Branch offices are commonly used by multinational companies that want to bid on Saudi contracts, run a project, or establish a controlled presence without forming a fully separate subsidiary. Activities are typically restricted to the scope defined in the branch license — usually contracting, consulting, or professional services.
3. Joint Stock Company (JSC)
A JSC is appropriate for large-scale or capital-intensive projects. It requires a higher minimum capital — typically SAR 1 million to SAR 5 million — and at least two founders for a private JSC, or five for a public company. Private JSCs can be 100% foreign-owned where the activity permits it.
4. Joint Venture (JV)
For businesses where local market knowledge, sector regulations, or access to government contracts makes a Saudi partner strategically valuable, a joint venture structure may be the right approach. JVs are particularly common in mega-project contracting and sectors where Saudization targets are high.
5. Free Zone / Special Economic Zone (SEZ) Company
Saudi Arabia has established Special Economic Zones in areas including NEOM, the Jazan SEZ, and King Salman Energy Park (SPARK). Companies established within these zones benefit from targeted incentives: tax holidays, duty exemptions, 100% foreign ownership, and in some cases streamlined visa processing. Each SEZ has a specific mandate and sector focus, so eligibility depends on your business activity.
The 2025 MISA Registration: What Changed
Prior to February 2025, every foreign investor needed to obtain a formal MISA Foreign Investment License before incorporating in Saudi Arabia. That system has been replaced.
Under the 2025 Investment Law, foreign investors now go through MISA Investor Registration — a streamlined, notification-style process that confirms your eligibility to invest, specifies your permitted business activities, and unlocks the right to proceed with company formation at the Ministry of Commerce. Clean files are typically processed within 3–10 business days.

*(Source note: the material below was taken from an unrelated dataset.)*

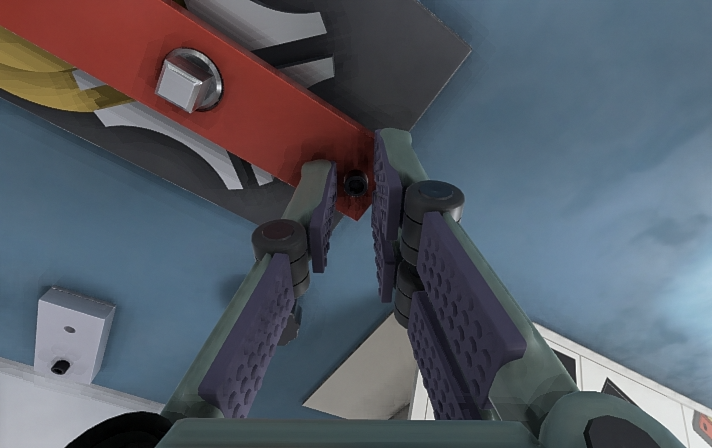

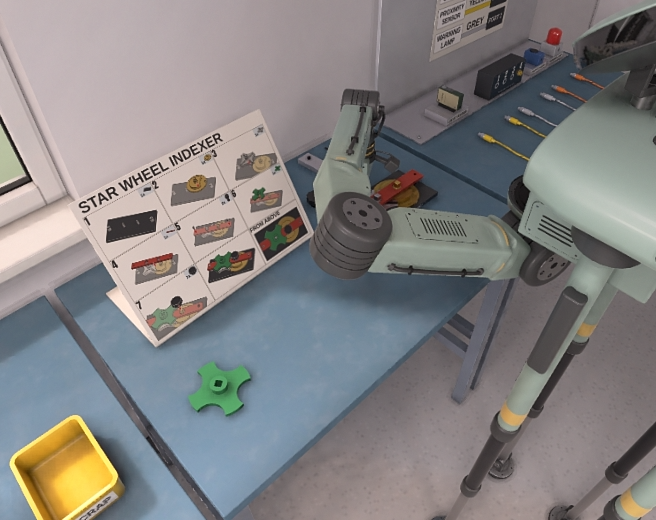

Existing MISA licenses remain valid until expiry and convert to Investor Registrations upon renewal.
Step-by-Step: How to Set Up a Company in Saudi Arabia
Here is the standard process for a foreign investor establishing an LLC or branch office in 2025:
Step 1 — MISA Investor Registration Submit your application through MISA’s digital portal. Required documents typically include your company’s commercial registration from your home country, notarized and apostilled financial statements, articles of association, and a business plan outlining your proposed activities in Saudi Arabia. Processing takes 3–10 business days for straightforward applications.

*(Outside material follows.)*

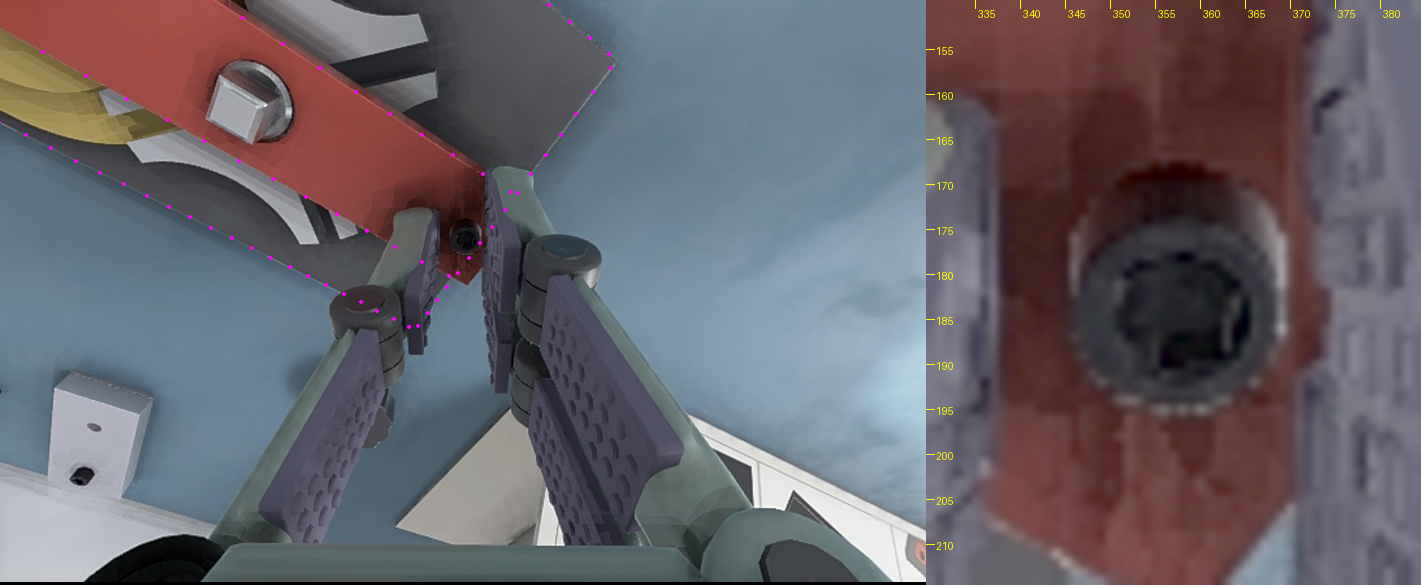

Step 2 — Commercial Registration (CR) with the Ministry of Commerce Once your MISA registration is confirmed, you register your company with the Ministry of Commerce to obtain your Commercial Registration certificate — the document that formally establishes your business as a legal entity in the Kingdom. This includes reserving your trade name and drafting and notarizing your Articles of Association.
Step 3 — Municipal License (Baladiya) Any business operating from a physical premises in Saudi Arabia requires a municipal license from the relevant local authority. This is obtained after your CR is issued.
Step 4 — ZATCA Registration (Tax Enrollment) All businesses must register with the Zakat, Tax and Customs Authority (ZATCA). Foreign-owned companies are subject to 20% corporate income tax on net profits (as opposed to the 2.5% Zakat applicable to Saudi and GCC-owned businesses). VAT registration is mandatory for businesses with taxable supplies or imports exceeding SAR 375,000 annually.
Step 5 — GOSI Registration The General Organization for Social Insurance (GOSI) registration is required for all employers. Saudi national employees are subject to GOSI contributions; expatriate employees are enrolled in the occupational hazard program.
Step 6 — Corporate Bank Account and Visa Processing Opening a corporate bank account requires your CR, company documents, and KYC/AML compliance checks. Visa processing for shareholders and employees is managed through the Qiwa and Muqeem portals.